第二十六章:把她給我吧
“我一定,關照。”洛冥笑的極為淺淡,麵無表情的走到男人跟前,忽然揚手一酒瓶就砸了下去。
隻聽‘嘩啦’一聲,接著是男人鬼哭狼嚎的一聲慘叫:“啊呀——”
“啊!”包廂裏瞬間驚叫一片。
“洛總!”
幾乎是所有人預料到會發生的事情。
“洛……洛總……”
夏安洛本以為這一酒瓶會朝她頭上打的,卻沒有預料中的疼痛,隻感覺有液體飛濺在臉上,熱的冷的都有,下一秒老男人抱著她就滾倒在地,一灘肥肉壓的她眼冒金星,還沒等她找回思緒,緊接著更多的液體往她臉上飛濺。
“我的人你也敢碰?我讓你碰了嗎?誰給的膽子?嗯?”洛冥扔了手裏的半截酒瓶,哪裏還有半點紳士優雅?那神態根本就是發狂的野獸,一拳接著一拳狠狠的朝著男人的臉砸下去,也不去拉女孩,打的男人直往女孩身後藏。
“啊——洛總,洛總,不要打了,我知道錯了,我沒碰她,啊——”男人死死的抱住女孩,被打的在地上打滾,但不管他怎麽往女孩身後躲,都躲不過狠狠砸下來的拳頭,每一拳都是血肉橫飛。

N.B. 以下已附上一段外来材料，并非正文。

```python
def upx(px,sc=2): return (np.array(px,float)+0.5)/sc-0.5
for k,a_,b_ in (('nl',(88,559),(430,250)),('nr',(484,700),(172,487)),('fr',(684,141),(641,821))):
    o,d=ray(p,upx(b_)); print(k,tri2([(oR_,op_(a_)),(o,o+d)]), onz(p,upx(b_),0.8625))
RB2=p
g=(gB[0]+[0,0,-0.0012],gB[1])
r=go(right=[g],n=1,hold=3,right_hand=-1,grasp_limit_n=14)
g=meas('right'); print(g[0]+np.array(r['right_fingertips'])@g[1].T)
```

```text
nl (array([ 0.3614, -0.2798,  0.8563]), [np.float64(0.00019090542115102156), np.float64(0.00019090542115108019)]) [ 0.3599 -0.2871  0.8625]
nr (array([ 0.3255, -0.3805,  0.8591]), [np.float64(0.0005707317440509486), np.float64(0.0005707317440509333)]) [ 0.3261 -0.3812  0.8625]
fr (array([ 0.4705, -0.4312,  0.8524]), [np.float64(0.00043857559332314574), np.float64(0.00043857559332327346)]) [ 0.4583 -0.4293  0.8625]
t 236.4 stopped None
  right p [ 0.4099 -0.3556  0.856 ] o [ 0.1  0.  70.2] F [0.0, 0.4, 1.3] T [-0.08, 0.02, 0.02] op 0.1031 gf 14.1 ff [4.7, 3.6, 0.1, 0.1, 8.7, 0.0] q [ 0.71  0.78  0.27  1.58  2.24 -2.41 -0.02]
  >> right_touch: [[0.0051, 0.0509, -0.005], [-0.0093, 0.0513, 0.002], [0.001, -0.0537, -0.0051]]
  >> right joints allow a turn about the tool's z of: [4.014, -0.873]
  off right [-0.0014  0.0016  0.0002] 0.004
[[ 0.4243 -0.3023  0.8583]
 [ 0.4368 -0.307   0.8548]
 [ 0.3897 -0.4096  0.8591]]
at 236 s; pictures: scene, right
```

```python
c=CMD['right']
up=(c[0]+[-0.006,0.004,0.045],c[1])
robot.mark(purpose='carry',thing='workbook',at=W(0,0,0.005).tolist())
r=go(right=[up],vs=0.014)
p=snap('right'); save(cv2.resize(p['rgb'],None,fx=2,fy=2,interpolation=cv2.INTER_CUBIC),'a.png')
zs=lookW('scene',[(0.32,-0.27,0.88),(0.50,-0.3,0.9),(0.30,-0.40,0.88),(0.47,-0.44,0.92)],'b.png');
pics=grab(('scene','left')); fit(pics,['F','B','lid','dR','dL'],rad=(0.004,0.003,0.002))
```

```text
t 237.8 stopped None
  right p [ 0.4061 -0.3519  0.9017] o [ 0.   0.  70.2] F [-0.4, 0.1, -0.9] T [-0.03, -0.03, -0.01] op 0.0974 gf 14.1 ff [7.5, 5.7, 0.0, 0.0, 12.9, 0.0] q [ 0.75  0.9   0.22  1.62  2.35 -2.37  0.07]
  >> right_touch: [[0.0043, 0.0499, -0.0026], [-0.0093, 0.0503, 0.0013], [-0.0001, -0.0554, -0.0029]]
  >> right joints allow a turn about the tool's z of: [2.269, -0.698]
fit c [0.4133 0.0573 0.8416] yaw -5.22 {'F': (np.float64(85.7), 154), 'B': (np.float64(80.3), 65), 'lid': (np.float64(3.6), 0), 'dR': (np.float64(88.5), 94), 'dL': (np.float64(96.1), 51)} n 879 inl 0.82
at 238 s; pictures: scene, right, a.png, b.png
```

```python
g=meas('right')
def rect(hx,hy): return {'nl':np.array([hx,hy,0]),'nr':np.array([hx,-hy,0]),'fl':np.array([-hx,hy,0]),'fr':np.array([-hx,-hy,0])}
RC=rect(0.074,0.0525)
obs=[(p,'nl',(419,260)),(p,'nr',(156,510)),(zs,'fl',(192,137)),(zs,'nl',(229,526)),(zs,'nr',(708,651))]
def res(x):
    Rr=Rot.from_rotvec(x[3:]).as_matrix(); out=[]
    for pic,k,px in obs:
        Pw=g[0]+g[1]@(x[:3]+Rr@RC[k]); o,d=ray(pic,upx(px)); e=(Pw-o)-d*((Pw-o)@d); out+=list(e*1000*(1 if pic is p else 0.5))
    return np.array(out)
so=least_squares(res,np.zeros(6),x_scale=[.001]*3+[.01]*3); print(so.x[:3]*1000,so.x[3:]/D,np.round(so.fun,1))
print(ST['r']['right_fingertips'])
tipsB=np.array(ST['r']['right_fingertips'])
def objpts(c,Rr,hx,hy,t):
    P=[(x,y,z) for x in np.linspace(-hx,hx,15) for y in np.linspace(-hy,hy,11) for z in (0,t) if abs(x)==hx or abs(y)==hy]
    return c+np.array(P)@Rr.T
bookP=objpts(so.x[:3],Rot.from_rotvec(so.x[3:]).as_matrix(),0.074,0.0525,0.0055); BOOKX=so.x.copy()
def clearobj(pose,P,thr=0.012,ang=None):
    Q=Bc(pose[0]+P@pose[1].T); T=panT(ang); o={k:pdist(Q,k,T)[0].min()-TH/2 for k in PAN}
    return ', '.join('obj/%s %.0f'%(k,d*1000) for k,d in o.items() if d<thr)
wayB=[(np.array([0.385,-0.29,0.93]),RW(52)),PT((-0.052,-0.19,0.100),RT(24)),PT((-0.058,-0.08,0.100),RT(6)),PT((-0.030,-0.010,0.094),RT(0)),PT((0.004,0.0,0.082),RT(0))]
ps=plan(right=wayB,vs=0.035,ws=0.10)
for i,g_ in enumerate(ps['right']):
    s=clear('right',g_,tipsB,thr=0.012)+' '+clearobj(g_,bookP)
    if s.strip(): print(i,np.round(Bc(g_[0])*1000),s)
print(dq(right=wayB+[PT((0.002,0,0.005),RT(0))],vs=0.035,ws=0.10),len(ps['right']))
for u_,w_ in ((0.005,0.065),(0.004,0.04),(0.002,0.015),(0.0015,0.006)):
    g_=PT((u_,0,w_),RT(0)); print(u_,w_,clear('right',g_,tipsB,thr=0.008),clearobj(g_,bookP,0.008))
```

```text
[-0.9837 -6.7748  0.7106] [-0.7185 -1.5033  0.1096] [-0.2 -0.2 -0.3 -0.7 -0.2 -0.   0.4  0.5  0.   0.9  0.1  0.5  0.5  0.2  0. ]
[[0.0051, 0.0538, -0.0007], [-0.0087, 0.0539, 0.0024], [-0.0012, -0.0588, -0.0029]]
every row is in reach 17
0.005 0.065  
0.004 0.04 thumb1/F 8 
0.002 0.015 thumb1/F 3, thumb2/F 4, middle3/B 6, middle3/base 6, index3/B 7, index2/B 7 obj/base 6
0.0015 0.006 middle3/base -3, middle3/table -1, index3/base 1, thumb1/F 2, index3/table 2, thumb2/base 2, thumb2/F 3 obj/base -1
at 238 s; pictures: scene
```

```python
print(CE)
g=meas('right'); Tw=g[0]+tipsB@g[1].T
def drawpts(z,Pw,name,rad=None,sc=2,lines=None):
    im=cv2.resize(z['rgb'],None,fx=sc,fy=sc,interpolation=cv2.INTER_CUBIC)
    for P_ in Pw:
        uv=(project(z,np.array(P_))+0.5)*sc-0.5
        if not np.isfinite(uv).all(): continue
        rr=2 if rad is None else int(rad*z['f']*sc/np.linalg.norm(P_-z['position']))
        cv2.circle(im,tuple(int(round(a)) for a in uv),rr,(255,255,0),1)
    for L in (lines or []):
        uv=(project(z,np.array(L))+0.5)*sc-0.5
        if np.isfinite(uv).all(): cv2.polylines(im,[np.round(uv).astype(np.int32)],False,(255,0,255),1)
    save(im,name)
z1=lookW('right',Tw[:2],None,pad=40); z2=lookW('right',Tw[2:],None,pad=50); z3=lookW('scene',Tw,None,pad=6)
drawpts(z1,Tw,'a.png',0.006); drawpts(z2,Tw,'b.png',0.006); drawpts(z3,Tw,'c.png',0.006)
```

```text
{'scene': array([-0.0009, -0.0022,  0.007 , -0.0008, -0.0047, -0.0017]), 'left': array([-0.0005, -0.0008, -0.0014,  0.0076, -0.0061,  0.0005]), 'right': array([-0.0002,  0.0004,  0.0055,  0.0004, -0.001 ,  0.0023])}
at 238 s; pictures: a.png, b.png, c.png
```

四個陪酒女郎驚慌失措的跑出了包廂,夏啟超剛站起來,嚇得腿一軟,又一屁股攤在了沙發上,心裏隻有一個念頭:完了,公司完了。
他隻聽見男人的痛嚎聲,沒有聽見夏安洛的聲音,從他的方位看過去,隻看見洛冥一拳一拳狠狠的往下砸的背影,地上翻滾的兩個人,沒幾下就被打的不行了,劉總的嚎叫聲已經弱了下去。
“洛總,饒命,饒命啊,不敢了,洛總饒命,啊——”
其餘兩個客戶也嚇得渾身發顫,想要過去拉架,但又不敢,洛冥的這幅架勢分明就是想要把人弄死,不說在A市,不管在哪兒,洛冥這號人物是絕對得罪不起的,兩人不約而同的往門口挪步,不聲不響的出了包廂,就當今天什麽也沒看見。
地上,劉總已經沒有聲音了,一動不動的躺著,鬆開了懷裏的女孩,洛冥還沒有停手的意思,血跡染紅了女孩蒼白的臉、潔白的校服。
夏啟超終於看清了地上的慘狀,夏安洛的身上臉上都是血,小臉慘白,雙眼大睜著,一動不動的,不知道是不是被一起打死了。
“安洛…安洛…你連安洛也下手,洛冥,四,四叔,她還隻是個……小女孩,你是不是瘋了。”夏啟超嚇得語無倫次,雙眼通紅,從沙發上站起來的力氣都沒了,濃重的血腥味兒,讓他忍不住扶著沙發哇哇大吐起來,吐得鼻涕眼淚直往下流:“嘔——”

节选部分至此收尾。